2) Il faut informer vos parents et amis de la Diaspora, des États-Unis et du Canada en particulier, de se solidariser avec nous, qui vivons, jours et nuits, dans l’insécurité la plus totale. Jusqu’ ici, notre Diaspora, qui s’était manifestée sur le pont de Brooklyn, quand le CDC nous avait mis dans la catégorie des 4H, est restée silencieuse. Cette fois, c’est plus grave que les 4H, c’est la disparation d’un pays : la capitale est encerclée et isolée, les talents fuyant l’insécurité et facilités par la loi Biden quittent le pays en nombre considérable, les écoles ferment leurs portes ou fonctionnent par Internet, le commerce se meurt, tous les jours les femmes sont humiliées et violées, les gens tués ou kidnappés, même à l’intérieur de leurs maisons et sont forcés d’abandonner leurs lieux de résidence.
Cessons d’être des hypocrites et des zombies ! L’international a pris comme prétexte, pour ne pas intervenir, nos divergences sur l’arrivée d’une force internationale en appui à la Pnh. L’enquête d’Agerca a révélé que 69% des Haïtiens supportent l’envoi d’une force internationale. Comme ils ne peuvent plus prendre cette excuse, ils demandent un plus large consensus politique national sur cette question.

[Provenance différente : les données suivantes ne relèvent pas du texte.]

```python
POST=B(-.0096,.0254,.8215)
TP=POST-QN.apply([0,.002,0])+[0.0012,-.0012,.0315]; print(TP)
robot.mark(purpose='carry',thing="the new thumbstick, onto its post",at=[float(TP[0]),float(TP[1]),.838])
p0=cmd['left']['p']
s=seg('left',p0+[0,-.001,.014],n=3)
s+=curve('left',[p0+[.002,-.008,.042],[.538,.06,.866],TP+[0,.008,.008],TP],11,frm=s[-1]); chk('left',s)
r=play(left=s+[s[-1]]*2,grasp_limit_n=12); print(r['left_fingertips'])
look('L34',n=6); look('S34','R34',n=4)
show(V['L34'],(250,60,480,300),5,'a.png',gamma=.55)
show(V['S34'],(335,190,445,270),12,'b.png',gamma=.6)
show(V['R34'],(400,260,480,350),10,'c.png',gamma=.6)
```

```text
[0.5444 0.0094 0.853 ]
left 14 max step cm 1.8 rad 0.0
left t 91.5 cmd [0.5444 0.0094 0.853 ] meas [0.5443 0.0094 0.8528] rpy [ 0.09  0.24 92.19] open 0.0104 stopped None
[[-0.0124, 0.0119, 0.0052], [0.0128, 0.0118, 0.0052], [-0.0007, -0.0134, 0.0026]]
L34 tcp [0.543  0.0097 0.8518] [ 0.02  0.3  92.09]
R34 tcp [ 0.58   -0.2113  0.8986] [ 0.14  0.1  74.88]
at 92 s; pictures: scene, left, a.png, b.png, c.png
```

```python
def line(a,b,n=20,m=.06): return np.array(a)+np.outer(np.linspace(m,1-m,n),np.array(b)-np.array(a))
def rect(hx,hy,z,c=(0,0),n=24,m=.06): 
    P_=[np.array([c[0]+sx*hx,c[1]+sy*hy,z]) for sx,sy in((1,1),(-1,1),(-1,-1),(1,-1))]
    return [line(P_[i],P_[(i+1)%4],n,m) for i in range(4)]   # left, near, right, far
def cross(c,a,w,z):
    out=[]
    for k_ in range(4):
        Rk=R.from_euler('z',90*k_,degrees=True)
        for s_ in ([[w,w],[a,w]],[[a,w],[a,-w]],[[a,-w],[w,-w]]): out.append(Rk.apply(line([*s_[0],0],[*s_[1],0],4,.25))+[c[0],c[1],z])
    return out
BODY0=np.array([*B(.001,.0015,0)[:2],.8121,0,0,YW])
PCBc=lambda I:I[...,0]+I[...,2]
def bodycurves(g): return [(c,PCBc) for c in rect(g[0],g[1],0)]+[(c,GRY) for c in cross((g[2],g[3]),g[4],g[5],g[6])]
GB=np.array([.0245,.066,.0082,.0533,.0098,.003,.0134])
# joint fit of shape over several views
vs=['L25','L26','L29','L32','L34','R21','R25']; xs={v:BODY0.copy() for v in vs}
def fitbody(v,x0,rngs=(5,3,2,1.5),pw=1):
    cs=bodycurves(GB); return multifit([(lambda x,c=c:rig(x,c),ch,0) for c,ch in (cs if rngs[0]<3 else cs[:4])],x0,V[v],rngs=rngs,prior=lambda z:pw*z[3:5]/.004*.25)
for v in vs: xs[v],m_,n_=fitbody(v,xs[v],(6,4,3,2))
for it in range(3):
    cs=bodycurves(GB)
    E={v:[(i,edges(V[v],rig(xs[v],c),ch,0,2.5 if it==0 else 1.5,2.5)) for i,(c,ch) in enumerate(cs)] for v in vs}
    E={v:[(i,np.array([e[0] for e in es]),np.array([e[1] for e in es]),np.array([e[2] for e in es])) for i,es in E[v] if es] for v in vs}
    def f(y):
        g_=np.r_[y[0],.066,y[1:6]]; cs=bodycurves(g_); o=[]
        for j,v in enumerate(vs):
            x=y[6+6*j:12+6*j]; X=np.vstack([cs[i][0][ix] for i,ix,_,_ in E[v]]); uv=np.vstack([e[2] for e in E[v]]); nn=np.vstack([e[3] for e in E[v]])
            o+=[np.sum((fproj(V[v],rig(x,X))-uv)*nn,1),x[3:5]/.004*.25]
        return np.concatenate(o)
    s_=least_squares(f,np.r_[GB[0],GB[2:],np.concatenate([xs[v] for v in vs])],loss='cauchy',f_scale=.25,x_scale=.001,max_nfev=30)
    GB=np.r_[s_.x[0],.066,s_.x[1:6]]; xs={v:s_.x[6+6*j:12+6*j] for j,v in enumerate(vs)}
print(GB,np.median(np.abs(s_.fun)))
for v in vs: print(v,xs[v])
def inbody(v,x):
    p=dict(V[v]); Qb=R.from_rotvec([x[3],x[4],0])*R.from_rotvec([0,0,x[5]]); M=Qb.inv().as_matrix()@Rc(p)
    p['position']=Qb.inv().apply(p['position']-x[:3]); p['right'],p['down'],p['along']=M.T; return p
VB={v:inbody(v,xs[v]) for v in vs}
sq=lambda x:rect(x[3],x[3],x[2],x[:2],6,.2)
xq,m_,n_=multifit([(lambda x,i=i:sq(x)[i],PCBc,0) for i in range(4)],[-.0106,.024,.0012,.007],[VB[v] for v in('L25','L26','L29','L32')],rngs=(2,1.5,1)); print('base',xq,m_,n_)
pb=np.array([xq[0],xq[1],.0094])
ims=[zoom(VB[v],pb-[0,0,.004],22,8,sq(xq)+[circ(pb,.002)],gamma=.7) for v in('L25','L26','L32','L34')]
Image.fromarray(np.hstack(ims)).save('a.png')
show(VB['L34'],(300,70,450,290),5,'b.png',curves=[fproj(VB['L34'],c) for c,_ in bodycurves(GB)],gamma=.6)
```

3) Il faut mettre la pression sur les politiciens, qui préfèrent laisser mourir ce pays plutôt que d’avoir une force internationale, tout en étant incapable de proposer une alternative à cette force. Leur réponse est que toute force internationale viendra en appui au PM Ariel Henry. On a dépassé ce stade. Il en va de la mort d’Haïti.
Nous avons besoin d’une force internationale, pour contribuer à réduire l’insécurité. Il est plus évident que la Pnh, a elle seule, ne peut pas régler ce problème, auquel nous sommes tous confrontés. C’est d’ailleurs le rôle d’une armée bien entrainée et bien équipée, que nous n’avons pas.
Aujourd’hui, il s’agit de porter assistance à un pays en danger. Il ne s’agit pas d’une force d’occupation.
Cependant, en mettant notre tête dans le sable, pour ne pas voir le danger imminent qui nous menace tous, nous allons tout droit vers un carnage national, qui forcera, cette fois, l’international à venir avec une force d’occupation, ce qu’aucun de nous n’aurait souhaité.
Il semble évident que nous avons oublié notre devise !
Il faut agir vite, avant qu’il ne soit trop tard.
C’est un appel au réveil citoyen ! »
[apr 06/03/2023 22:00]
[1] Ndlr : Le génocide des Tutsis au Rwanda, du 7 avril au 17 juillet 1994. Un million de victimes ont été recensées en 3 mois.